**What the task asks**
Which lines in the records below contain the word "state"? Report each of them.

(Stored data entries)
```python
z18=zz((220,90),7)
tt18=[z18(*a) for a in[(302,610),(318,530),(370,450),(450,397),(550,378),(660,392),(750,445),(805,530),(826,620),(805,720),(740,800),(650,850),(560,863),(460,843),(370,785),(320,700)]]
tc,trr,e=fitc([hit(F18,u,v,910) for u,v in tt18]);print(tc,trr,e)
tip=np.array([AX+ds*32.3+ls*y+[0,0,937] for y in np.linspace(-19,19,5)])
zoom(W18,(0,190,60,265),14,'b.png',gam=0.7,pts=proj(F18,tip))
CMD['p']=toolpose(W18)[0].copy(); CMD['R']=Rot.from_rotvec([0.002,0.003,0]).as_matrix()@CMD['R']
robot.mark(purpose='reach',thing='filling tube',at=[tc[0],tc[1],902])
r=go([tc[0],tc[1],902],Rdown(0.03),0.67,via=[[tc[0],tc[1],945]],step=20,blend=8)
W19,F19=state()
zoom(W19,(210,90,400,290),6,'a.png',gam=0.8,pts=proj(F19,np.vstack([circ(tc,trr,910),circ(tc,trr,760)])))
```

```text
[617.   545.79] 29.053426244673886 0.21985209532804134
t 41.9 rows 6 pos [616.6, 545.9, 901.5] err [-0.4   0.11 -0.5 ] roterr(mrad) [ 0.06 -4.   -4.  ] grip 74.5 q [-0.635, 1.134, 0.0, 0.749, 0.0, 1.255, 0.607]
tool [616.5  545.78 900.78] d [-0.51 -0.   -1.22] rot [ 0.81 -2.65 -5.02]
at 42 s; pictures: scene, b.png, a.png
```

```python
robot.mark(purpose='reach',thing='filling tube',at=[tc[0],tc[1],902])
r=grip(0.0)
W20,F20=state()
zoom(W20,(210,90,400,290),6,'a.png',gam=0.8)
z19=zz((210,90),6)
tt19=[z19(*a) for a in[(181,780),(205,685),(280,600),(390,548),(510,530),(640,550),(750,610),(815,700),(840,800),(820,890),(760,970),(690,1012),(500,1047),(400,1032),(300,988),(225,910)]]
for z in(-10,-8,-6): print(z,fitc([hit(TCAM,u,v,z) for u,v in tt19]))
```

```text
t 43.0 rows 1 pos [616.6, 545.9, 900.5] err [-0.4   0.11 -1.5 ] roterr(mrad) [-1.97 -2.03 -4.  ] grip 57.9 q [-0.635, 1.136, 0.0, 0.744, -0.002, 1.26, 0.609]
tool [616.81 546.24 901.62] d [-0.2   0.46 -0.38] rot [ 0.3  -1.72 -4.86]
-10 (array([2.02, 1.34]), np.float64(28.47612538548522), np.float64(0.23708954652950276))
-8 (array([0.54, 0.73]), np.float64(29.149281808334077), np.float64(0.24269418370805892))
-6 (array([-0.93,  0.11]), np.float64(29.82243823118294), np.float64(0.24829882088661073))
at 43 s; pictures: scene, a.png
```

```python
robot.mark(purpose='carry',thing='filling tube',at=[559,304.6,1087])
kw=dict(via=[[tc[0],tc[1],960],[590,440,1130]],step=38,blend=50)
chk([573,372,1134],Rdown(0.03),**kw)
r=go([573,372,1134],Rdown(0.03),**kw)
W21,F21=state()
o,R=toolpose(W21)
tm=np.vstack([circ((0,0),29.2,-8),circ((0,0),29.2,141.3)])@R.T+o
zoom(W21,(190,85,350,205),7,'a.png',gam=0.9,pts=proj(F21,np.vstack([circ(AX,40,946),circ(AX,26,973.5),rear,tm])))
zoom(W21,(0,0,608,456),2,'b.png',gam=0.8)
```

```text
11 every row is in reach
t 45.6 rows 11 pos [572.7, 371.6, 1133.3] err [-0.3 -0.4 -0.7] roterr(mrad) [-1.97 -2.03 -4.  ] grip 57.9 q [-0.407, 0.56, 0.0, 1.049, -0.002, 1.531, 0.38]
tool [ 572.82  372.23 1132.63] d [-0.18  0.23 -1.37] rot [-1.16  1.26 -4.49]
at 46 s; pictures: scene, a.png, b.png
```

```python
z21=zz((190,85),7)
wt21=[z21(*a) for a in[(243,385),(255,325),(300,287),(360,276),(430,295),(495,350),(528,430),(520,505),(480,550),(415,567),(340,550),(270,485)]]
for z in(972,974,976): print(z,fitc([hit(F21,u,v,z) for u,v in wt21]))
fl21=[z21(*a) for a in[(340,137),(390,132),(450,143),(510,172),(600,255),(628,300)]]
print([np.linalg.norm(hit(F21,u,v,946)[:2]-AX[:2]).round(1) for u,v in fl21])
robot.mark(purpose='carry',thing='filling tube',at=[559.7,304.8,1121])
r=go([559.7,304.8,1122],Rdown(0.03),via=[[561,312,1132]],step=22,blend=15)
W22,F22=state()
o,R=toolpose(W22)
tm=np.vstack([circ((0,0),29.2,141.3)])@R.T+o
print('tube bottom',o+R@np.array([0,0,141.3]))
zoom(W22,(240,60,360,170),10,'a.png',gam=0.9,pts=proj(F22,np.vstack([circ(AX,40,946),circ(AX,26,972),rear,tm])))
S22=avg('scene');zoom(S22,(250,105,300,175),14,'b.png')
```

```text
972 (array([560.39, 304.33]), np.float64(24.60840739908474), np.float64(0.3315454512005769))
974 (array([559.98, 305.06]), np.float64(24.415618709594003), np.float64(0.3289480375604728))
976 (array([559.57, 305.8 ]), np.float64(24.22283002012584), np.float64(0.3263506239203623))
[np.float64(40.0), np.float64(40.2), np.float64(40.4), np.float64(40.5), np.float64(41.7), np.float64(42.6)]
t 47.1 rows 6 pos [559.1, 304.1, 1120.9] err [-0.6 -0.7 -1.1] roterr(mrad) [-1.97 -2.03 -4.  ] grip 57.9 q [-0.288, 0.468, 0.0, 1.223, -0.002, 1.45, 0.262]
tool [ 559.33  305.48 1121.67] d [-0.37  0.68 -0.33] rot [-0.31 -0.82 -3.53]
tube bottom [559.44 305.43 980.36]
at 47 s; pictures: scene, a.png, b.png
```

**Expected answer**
W19,F19=state()
W20,F20=state()
W21,F21=state()
W22,F22=state()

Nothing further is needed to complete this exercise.